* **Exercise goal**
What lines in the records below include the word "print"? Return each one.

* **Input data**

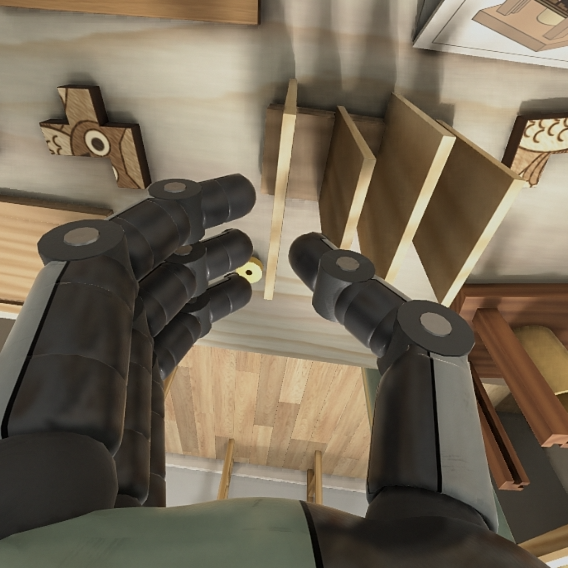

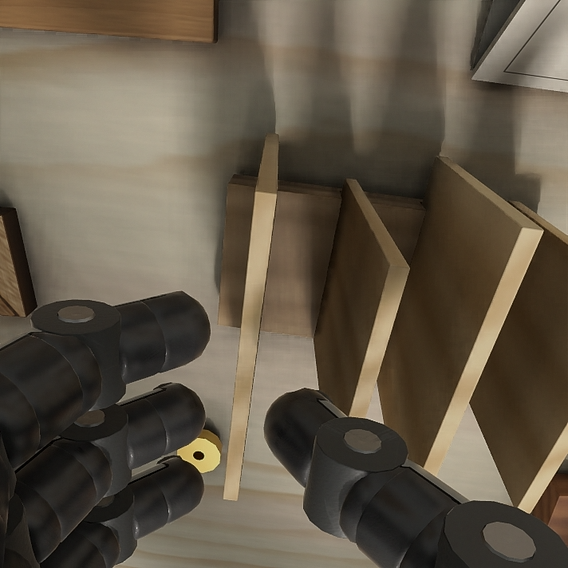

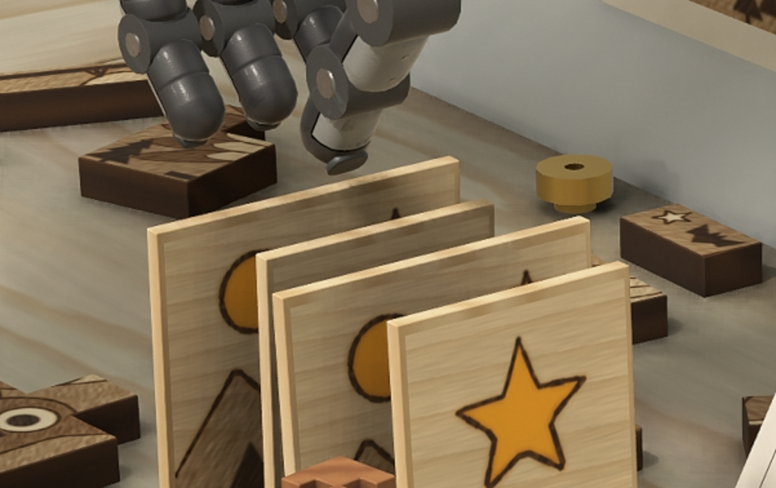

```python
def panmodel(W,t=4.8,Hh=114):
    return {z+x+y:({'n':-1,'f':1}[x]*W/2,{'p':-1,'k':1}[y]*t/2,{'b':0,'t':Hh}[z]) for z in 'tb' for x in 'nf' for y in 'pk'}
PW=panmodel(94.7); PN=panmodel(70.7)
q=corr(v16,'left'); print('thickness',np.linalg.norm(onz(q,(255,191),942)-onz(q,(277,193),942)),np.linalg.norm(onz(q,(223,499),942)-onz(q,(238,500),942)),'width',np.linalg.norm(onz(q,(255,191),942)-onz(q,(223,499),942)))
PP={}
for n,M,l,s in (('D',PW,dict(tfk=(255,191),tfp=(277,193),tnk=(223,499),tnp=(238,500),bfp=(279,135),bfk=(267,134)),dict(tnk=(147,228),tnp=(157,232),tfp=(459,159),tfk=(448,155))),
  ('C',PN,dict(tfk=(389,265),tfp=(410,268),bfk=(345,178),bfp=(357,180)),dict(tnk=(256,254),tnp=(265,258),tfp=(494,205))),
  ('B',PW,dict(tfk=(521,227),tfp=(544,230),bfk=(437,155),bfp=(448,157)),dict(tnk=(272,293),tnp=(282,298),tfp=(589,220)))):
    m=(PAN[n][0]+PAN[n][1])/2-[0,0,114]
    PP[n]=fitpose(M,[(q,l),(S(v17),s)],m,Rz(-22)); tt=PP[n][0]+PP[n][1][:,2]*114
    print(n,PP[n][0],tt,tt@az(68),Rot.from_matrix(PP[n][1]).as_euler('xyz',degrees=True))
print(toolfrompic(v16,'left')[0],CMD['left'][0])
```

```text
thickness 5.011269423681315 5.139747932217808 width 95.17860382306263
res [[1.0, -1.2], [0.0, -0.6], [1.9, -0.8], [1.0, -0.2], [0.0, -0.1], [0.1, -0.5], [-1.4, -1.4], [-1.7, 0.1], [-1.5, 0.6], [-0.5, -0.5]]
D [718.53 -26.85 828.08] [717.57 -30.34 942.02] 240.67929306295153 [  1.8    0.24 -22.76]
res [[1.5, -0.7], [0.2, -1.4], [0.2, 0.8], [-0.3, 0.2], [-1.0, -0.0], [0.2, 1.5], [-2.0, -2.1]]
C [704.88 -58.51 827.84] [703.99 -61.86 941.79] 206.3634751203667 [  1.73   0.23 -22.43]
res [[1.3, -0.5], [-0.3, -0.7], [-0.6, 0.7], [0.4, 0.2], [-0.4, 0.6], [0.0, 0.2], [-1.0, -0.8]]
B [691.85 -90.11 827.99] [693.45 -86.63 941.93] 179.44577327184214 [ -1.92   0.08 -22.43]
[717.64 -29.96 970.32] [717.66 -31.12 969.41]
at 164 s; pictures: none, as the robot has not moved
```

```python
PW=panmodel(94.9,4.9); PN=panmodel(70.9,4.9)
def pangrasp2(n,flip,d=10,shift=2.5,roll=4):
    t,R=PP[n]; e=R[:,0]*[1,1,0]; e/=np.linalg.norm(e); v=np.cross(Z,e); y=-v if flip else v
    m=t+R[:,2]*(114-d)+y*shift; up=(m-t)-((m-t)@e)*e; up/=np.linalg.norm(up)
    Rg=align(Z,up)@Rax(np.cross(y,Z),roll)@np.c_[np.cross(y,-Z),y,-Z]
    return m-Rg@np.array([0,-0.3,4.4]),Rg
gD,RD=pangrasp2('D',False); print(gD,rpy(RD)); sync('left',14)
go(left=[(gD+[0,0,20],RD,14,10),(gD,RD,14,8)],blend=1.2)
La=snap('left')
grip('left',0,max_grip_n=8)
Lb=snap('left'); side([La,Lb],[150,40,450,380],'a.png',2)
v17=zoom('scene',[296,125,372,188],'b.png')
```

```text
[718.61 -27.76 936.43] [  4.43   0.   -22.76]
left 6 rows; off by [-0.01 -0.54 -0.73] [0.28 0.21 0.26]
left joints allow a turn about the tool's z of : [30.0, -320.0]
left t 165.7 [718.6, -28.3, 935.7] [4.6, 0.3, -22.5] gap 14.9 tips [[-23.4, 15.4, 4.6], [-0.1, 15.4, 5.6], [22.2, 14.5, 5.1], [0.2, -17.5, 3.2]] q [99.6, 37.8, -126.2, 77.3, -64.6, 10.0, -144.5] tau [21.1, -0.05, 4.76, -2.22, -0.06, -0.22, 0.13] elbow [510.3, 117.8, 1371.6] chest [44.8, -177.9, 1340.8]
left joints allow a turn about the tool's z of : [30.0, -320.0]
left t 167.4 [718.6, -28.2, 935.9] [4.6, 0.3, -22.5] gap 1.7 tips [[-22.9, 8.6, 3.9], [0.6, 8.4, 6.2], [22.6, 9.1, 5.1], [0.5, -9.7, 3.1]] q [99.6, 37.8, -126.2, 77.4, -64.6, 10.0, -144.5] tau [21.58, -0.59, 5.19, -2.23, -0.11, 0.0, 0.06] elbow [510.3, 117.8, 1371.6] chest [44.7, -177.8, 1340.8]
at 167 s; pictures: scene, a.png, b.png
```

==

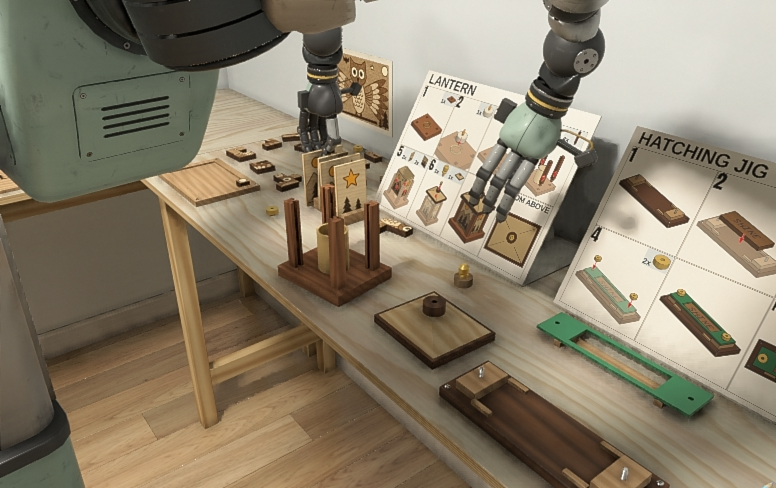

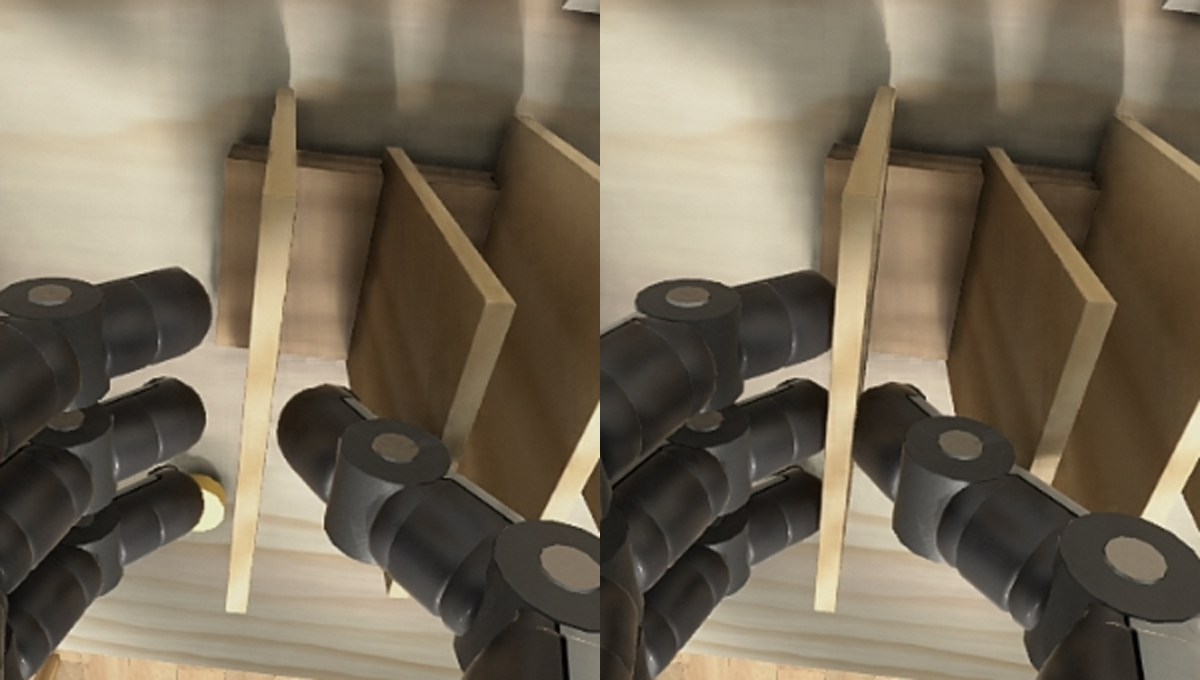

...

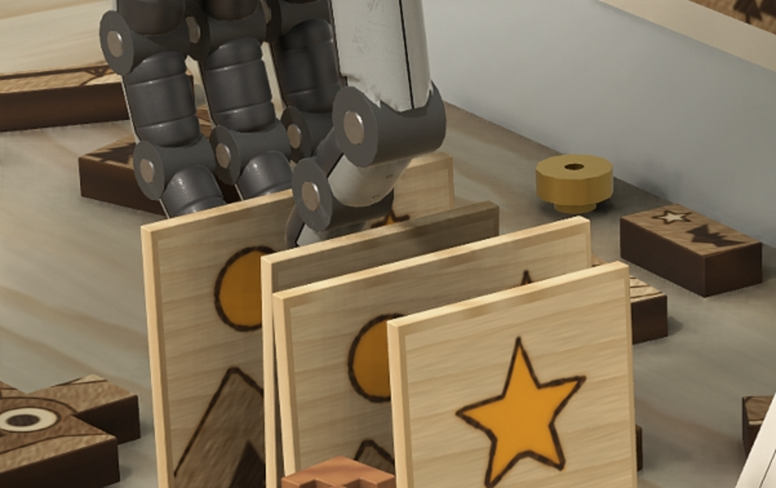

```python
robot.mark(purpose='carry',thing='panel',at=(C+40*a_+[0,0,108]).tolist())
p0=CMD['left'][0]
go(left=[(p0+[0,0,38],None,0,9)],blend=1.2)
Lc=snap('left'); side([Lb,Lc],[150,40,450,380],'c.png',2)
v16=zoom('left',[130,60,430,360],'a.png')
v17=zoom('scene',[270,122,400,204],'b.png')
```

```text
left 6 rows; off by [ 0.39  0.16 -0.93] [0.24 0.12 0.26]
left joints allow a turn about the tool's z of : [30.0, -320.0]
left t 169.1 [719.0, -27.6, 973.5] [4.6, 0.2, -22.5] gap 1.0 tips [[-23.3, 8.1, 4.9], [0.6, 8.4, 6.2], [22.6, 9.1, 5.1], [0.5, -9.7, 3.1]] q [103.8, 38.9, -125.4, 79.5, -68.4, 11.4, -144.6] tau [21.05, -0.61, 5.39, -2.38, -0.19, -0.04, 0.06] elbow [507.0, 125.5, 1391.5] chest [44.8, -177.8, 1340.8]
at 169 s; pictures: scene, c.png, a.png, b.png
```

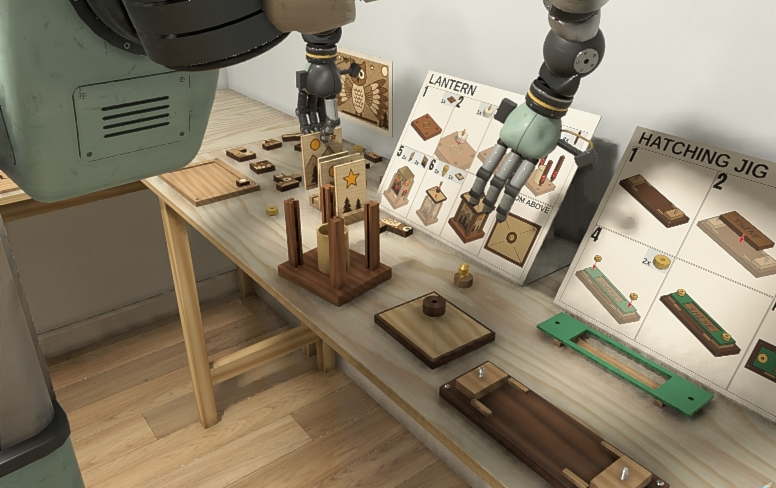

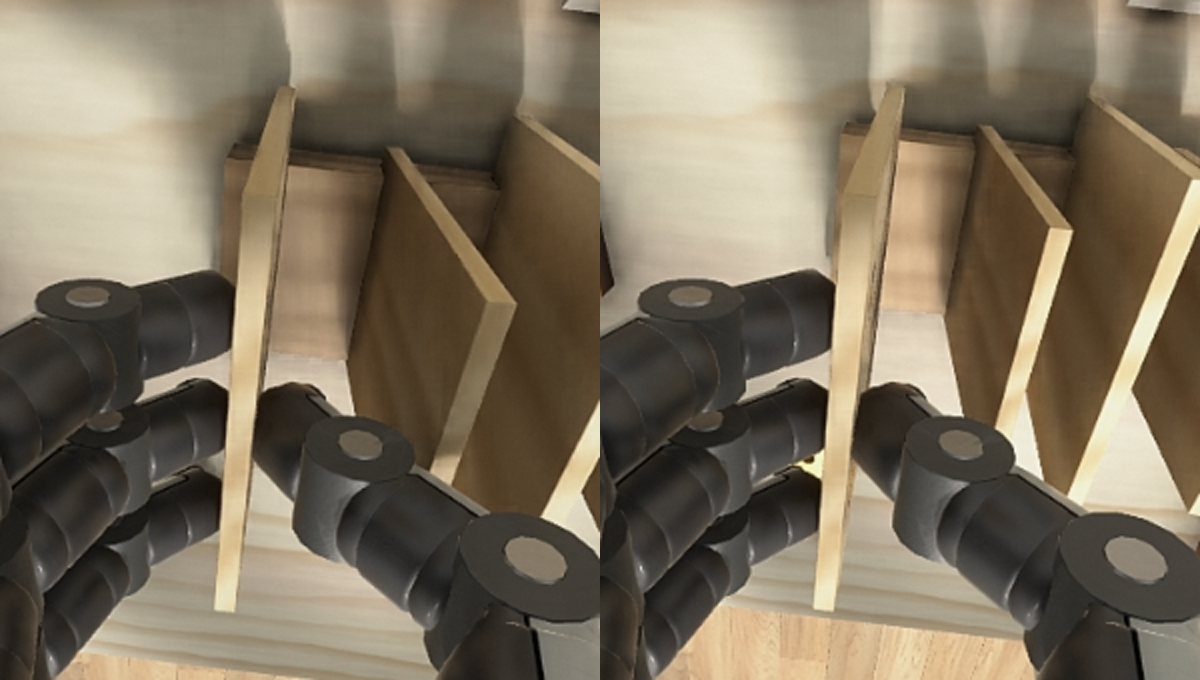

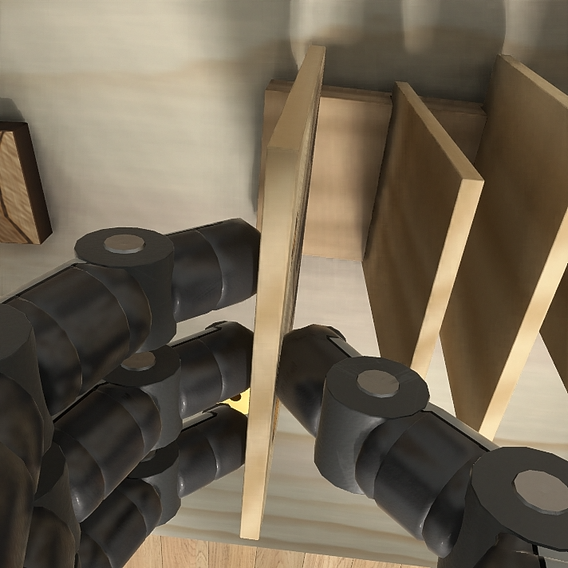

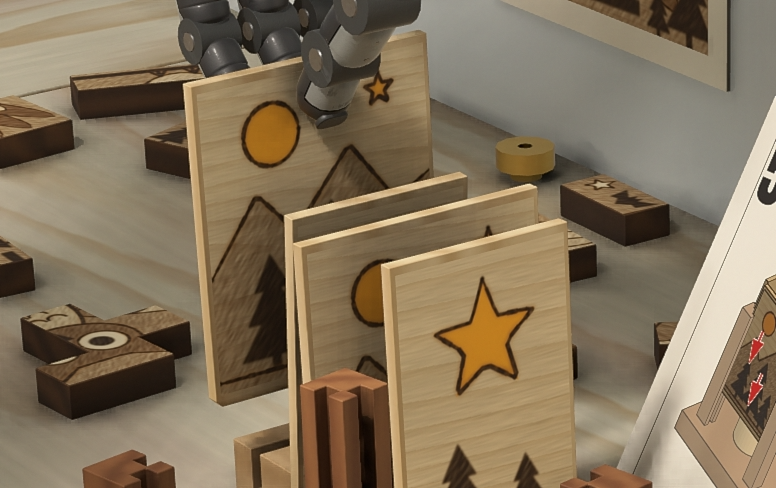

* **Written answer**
q=corr(v16,'left'); print('thickness',np.linalg.norm(onz(q,(255,191),942)-onz(q,(277,193),942)),np.linalg.norm(onz(q,(223,499),942)-onz(q,(238,500),942)),'width',np.linalg.norm(onz(q,(255,191),942)-onz(q,(223,499),942)))
    print(n,PP[n][0],tt,tt@az(68),Rot.from_matrix(PP[n][1]).as_euler('xyz',degrees=True))
print(toolfrompic(v16,'left')[0],CMD['left'][0])
gD,RD=pangrasp2('D',False); print(gD,rpy(RD)); sync('left',14)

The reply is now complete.